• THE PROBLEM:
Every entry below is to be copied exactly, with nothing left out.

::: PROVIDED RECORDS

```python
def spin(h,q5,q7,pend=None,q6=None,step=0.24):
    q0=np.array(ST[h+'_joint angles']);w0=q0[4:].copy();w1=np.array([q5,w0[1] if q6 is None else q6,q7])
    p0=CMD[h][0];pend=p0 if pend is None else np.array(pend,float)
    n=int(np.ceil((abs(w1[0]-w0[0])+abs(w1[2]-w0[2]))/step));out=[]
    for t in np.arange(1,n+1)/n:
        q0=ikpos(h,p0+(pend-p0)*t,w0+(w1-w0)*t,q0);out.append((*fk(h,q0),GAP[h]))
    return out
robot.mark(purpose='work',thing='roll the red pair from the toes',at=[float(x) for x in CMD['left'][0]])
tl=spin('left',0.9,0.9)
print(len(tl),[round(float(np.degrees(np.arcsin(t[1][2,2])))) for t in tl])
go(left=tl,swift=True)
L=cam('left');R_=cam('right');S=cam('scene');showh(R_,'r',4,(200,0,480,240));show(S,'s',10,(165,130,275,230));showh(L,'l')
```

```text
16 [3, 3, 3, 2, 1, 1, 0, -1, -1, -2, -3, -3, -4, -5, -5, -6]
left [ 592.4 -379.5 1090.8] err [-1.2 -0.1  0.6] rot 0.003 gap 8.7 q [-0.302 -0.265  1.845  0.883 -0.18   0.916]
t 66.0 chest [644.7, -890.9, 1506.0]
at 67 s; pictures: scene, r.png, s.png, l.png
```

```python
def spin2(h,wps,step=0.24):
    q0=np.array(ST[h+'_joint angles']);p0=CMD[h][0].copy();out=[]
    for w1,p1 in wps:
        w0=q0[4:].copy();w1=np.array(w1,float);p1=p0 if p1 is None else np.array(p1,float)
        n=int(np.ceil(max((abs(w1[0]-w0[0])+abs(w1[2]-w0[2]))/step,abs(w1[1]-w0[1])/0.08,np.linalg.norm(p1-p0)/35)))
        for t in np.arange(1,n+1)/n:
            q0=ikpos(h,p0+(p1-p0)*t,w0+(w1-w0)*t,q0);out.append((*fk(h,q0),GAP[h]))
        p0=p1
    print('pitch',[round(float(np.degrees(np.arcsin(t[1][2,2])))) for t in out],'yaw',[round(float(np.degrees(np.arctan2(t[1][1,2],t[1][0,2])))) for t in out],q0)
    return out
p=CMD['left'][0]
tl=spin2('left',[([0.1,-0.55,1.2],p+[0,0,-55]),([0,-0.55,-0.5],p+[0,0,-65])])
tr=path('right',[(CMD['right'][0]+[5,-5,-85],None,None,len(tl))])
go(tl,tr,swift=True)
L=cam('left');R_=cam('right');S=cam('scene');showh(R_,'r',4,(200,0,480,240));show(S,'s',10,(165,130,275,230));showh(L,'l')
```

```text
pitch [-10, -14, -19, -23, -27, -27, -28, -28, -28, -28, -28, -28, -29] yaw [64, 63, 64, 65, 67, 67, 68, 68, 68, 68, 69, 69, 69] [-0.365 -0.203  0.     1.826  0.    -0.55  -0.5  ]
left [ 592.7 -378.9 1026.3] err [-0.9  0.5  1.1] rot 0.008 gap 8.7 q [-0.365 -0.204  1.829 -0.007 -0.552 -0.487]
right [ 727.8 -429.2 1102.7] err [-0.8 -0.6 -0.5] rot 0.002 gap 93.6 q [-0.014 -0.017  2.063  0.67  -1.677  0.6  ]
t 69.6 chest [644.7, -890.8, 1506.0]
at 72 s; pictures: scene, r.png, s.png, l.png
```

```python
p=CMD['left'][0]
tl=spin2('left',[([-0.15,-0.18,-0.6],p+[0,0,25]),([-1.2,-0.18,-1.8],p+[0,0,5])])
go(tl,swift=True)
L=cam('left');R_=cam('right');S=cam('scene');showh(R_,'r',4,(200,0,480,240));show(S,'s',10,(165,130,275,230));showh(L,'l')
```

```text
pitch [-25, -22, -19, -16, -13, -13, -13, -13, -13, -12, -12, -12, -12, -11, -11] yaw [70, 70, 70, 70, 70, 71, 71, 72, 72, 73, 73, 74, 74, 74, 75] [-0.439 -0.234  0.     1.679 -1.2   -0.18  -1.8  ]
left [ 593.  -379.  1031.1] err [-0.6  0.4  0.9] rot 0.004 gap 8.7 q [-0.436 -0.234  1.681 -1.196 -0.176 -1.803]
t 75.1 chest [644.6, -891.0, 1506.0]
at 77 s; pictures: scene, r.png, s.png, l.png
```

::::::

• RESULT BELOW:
```python
def spin(h,q5,q7,pend=None,q6=None,step=0.24):
    q0=np.array(ST[h+'_joint angles']);w0=q0[4:].copy();w1=np.array([q5,w0[1] if q6 is None else q6,q7])
    p0=CMD[h][0];pend=p0 if pend is None else np.array(pend,float)
    n=int(np.ceil((abs(w1[0]-w0[0])+abs(w1[2]-w0[2]))/step));out=[]
    for t in np.arange(1,n+1)/n:
        q0=ikpos(h,p0+(pend-p0)*t,w0+(w1-w0)*t,q0);out.append((*fk(h,q0),GAP[h]))
    return out
robot.mark(purpose='work',thing='roll the red pair from the toes',at=[float(x) for x in CMD['left'][0]])
tl=spin('left',0.9,0.9)
print(len(tl),[round(float(np.degrees(np.arcsin(t[1][2,2])))) for t in tl])
go(left=tl,swift=True)
L=cam('left');R_=cam('right');S=cam('scene');showh(R_,'r',4,(200,0,480,240));show(S,'s',10,(165,130,275,230));showh(L,'l')
```

```text
16 [3, 3, 3, 2, 1, 1, 0, -1, -1, -2, -3, -3, -4, -5, -5, -6]
left [ 592.4 -379.5 1090.8] err [-1.2 -0.1  0.6] rot 0.003 gap 8.7 q [-0.302 -0.265  1.845  0.883 -0.18   0.916]
t 66.0 chest [644.7, -890.9, 1506.0]
at 67 s; pictures: scene, r.png, s.png, l.png
```

```python
def spin2(h,wps,step=0.24):
    q0=np.array(ST[h+'_joint angles']);p0=CMD[h][0].copy();out=[]
    for w1,p1 in wps:
        w0=q0[4:].copy();w1=np.array(w1,float);p1=p0 if p1 is None else np.array(p1,float)
        n=int(np.ceil(max((abs(w1[0]-w0[0])+abs(w1[2]-w0[2]))/step,abs(w1[1]-w0[1])/0.08,np.linalg.norm(p1-p0)/35)))
        for t in np.arange(1,n+1)/n:
            q0=ikpos(h,p0+(p1-p0)*t,w0+(w1-w0)*t,q0);out.append((*fk(h,q0),GAP[h]))
        p0=p1
    print('pitch',[round(float(np.degrees(np.arcsin(t[1][2,2])))) for t in out],'yaw',[round(float(np.degrees(np.arctan2(t[1][1,2],t[1][0,2])))) for t in out],q0)
    return out
p=CMD['left'][0]
tl=spin2('left',[([0.1,-0.55,1.2],p+[0,0,-55]),([0,-0.55,-0.5],p+[0,0,-65])])
tr=path('right',[(CMD['right'][0]+[5,-5,-85],None,None,len(tl))])
go(tl,tr,swift=True)
L=cam('left');R_=cam('right');S=cam('scene');showh(R_,'r',4,(200,0,480,240));show(S,'s',10,(165,130,275,230));showh(L,'l')
```

```text
pitch [-10, -14, -19, -23, -27, -27, -28, -28, -28, -28, -28, -28, -29] yaw [64, 63, 64, 65, 67, 67, 68, 68, 68, 68, 69, 69, 69] [-0.365 -0.203  0.     1.826  0.    -0.55  -0.5  ]
left [ 592.7 -378.9 1026.3] err [-0.9  0.5  1.1] rot 0.008 gap 8.7 q [-0.365 -0.204  1.829 -0.007 -0.552 -0.487]
right [ 727.8 -429.2 1102.7] err [-0.8 -0.6 -0.5] rot 0.002 gap 93.6 q [-0.014 -0.017  2.063  0.67  -1.677  0.6  ]
t 69.6 chest [644.7, -890.8, 1506.0]
at 72 s; pictures: scene, r.png, s.png, l.png
```

```python
p=CMD['left'][0]
tl=spin2('left',[([-0.15,-0.18,-0.6],p+[0,0,25]),([-1.2,-0.18,-1.8],p+[0,0,5])])
go(tl,swift=True)
L=cam('left');R_=cam('right');S=cam('scene');showh(R_,'r',4,(200,0,480,240));show(S,'s',10,(165,130,275,230));showh(L,'l')
```

```text
pitch [-25, -22, -19, -16, -13, -13, -13, -13, -13, -12, -12, -12, -12, -11, -11] yaw [70, 70, 70, 70, 70, 71, 71, 72, 72, 73, 73, 74, 74, 74, 75] [-0.439 -0.234  0.     1.679 -1.2   -0.18  -1.8  ]
left [ 593.  -379.  1031.1] err [-0.6  0.4  0.9] rot 0.004 gap 8.7 q [-0.436 -0.234  1.681 -1.196 -0.176 -1.803]
t 75.1 chest [644.6, -891.0, 1506.0]
at 77 s; pictures: scene, r.png, s.png, l.png
```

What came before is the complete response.